En Tanzania y Uganda, los planes para la EACOP causan lágrimas en la Creación

El canto de la creación de Dios se escucha regularmente en las profundidades de la Reserva de Caza de Biharamulo, en Tanzania. Los rugidos de los leones, los bramidos de los elefantes y los rugidos de los búfalos resuenan en los 1.300 kilómetros cuadrados de la reserva. También deambulan miembros más pequeños de la creación de Dios, como los osos hormigueros, los sitatungas y el mono colobo rojo, del que sólo quedan cinco hogares en el mundo.

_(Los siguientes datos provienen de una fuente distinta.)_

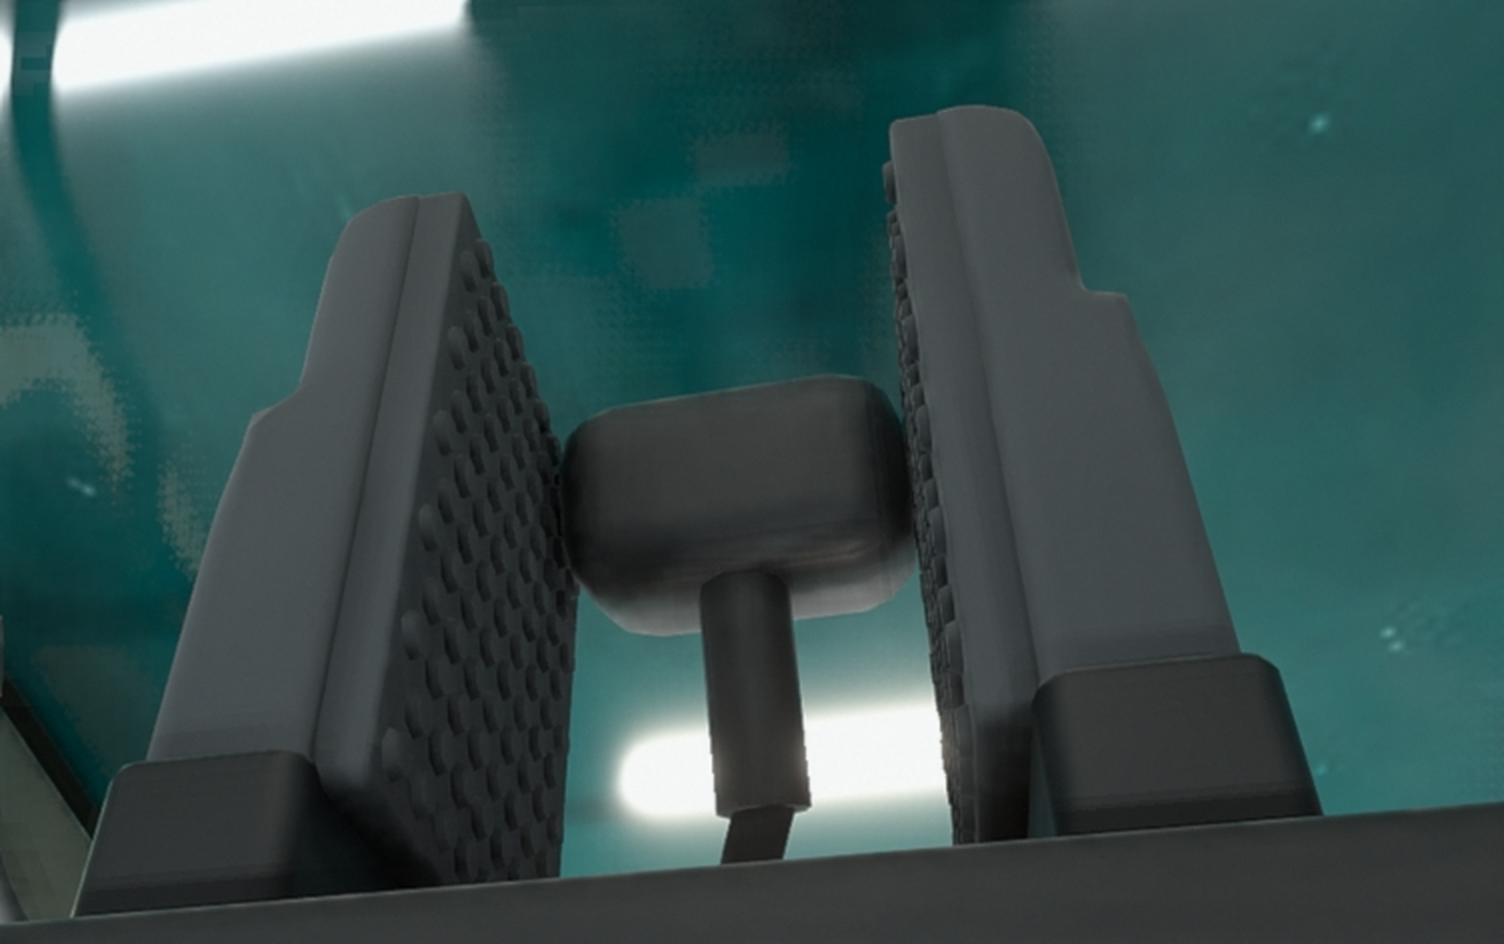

Sin embargo, la paz y la tranquilidad que han acompañado a estos miembros de la creación de Dios durante siglos, así como a innumerables otros en toda Tanzania y Uganda, se ven recientemente amenazados por un ambicioso oleoducto que podría causar un daño sin precedentes a nuestra casa común y que ha llevado al Papa Francisco y a la Iglesia Católica a hacer una denuncia profética de la misma.

¿Qué es el EACOP?

El Oleoducto de África Oriental (EACOP por sus siglas en inglés) es una propuesta de oleoducto de 1.443 kilómetros que, de completarse, sería el oleoducto de crudo calentado más largo del mundo. El oleoducto comienza en Hoima (Uganda) y termina en el puerto de Tanga (Tanzania). En medio, atraviesa parques nacionales, bosques, reservas y tierras de cultivo. El oleoducto, aún en construcción, ya ha desplazado a miles de agricultores y ha puesto en peligro sus medios de vida. Tiene el potencial de causar un daño similar a millones de ugandeses y tanzanos.

El oleoducto se está construyendo en un momento en el que los científicos están aumentando los decibelios de la alarma sobre la crisis climática, y después de que la Agencia Internacional de la Energía haya pedido que no se realicen nuevos proyectos con combustibles fósiles si el mundo quiere alcanzar las emisiones netas cero en 2050. Se espera que el oleoducto EACOP genere hasta 34 millones de toneladas de emisiones de carbono al año.

«La Iglesia católica se une a los pueblos de Uganda y Tanzania para denunciar el proyecto EACOP y pedir a los dos gobiernos que estudien la posibilidad de invertir en proyectos que estén en línea con la preservación y el cuidado de nuestra casa común, los pobres y la economía», dijo el padre Joshtrom Kureethadam, coordinador del sector de Ecología y Creación del Dicasterio para el Servicio del Desarrollo Humano Integral.

«A las instituciones multinacionales que todavía apoyan y promueven el uso del carbón, el petróleo y el gas en los países emergentes de África y de todo el mundo, ya es hora de que destinen esos fondos al sector de las energías renovables. Las energías renovables tienen el potencial de impulsar grandes economías, crear puestos de trabajo sostenibles y reducir las enormes facturas de electricidad que conlleva la excesiva dependencia de los combustibles fósiles”.